PETISI BRAWIJAYA MEDIA, JAKARTA – Kasus penyiraman air keras terhadap Wakil Koordinator Komisi untuk Orang Hilang dan Korban Tindak Kekerasan (KontraS), Andrie Yunus, yang merupakan aktivis HAM, memasuki babak baru. Pusat Polisi Militer (Puspom) TNI resmi menahan empat anggota TNI yang diduga terlibat dalam peristiwa tersebut.
Komandan Puspom TNI Mayjen TNI Yusri Nuryanto mengungkapkan, keempat terduga pelaku kini telah diamankan dan tengah menjalani pemeriksaan intensif untuk mendalami peran serta motif di balik aksi kekerasan tersebut.
“Tadi pagi saya telah menerima dari Danden Mabes TNI, empat orang yang diduga tersangka melakukan penganiayaan terhadap saudara Andrie Yunus. Motovasi kita lakukan pendalaman lebih lanjut ya, karena baru diserahkan tadi pagi,” kata Yusri dalam konferensi pers di Mabes TNI Cilangkap, Jakarta Timur, Rabu (18/3/2026).
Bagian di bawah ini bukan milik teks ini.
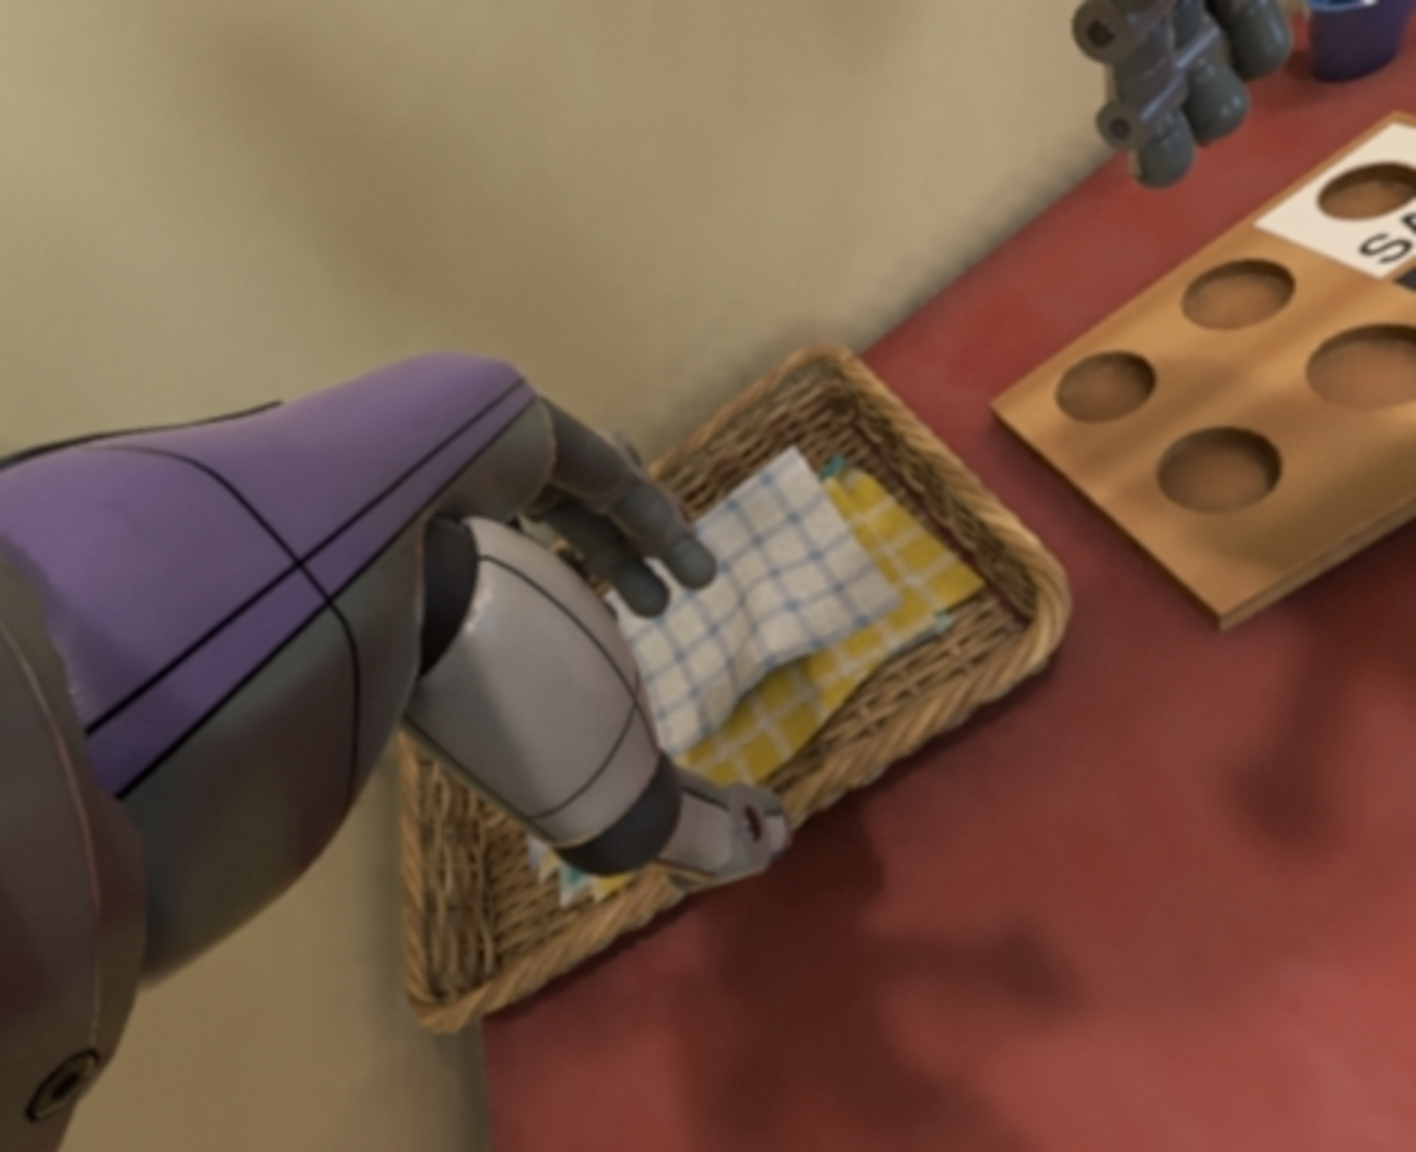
Empat anggota TNI yang ditahan masing-masing berinisial NDP, SL, BHW, dan ES. Mereka memiliki pangkat berbeda, mulai dari Kapten, Lettu, hingga Serda.
Para terduga pelaku diketahui berasal dari satuan Badan Intelijen Strategis (BAIS) TNI, dengan latar belakang matra Angkatan Laut (AL) dan Angkatan Udara (AU).
Saat ini, mereka ditahan di Pomdam Jaya dengan pengamanan ketat sembari menjalani proses penyidikan lebih lanjut.
“Para tersangka sudah kita amankan sudah kita lakukan pemeriksaan di Puspom TNI. Untuk tempat penahanannya, kita akan lakukan penahanan dititipkan di Pomdam Jaya, di sana ada tahanan super security maximum,” ucap Yusri.
Untuk empat terduga tersangka, sementara kini diterapkan Pasal 467 KUHP UU Nomor 1 Tahun 2023 ayat 1 dan ayat 2. Yusri menerangkan bahwa ancaman hukuman masing-masing ada 4 tahun hungga 7 tahun penjara.
Pihak TNI juga memastikan akan bekerja secara transparan dan profesional dalam mengusut kasus ini hingga tuntas.
“Jadi percaya sama kita bahwa kita akan berlaku akan bertindak profesional akan transparan sehingga pada tahap-tahap tersebut kita akan tetap akan mengundang rekan media. Jadi kami mohon bersabar, masalah transparansi masalah penyelidikan ini jadi Puspom TNI akan bekerja secara profesional kita nanti akan sampaikan bagaimana tahap-tahap mulai dari proses penyelidikan, kemudian pada saat penyerahan berkas pada Odmil (Oditurat Militer Tinggi) sehingga nanti sampaikan pada proses persidangan,” pungkasnya.
Sebagai informasi, Andrie Yunus menjadi korban serangan air keras oleh orang tak dikenal (OTK) usai menyuarakan kritik tajam dalam podcast bertajuk “Remilitarisme dan Judicial Review di Indonesia” di Kantor YLBHI. Serangan terjadi sekitar pukul 23.00 WIB pada Kamis malam (12/3/2026) di kawasan Jakarta Pusat saat korban hendak pulang.
Akibat aksi keji ini, Andrie mengalami luka bakar serius mencapai 24 persen di bagian tubuhnya. Kondisi paling memprihatinkan dialami pada mata kanannya yang terdampak cukup parah.
Penyelidikan polisi sebelumnya telah mencium jejak para pelaku melalui rekaman CCTV. Dirreskrimum Polda Metro Jaya, Kombes Iman Imanuddin, menyebutkan bahwa para pelaku sempat mengintai korban di kawasan Cikini.
“Diduga empat orang terduga pelaku yang menggunakan dua sepeda motor menunggu korban di depan KFC Cikini,” kata Iman dalam konferensi pers, Senin (16/3/2026) lalu.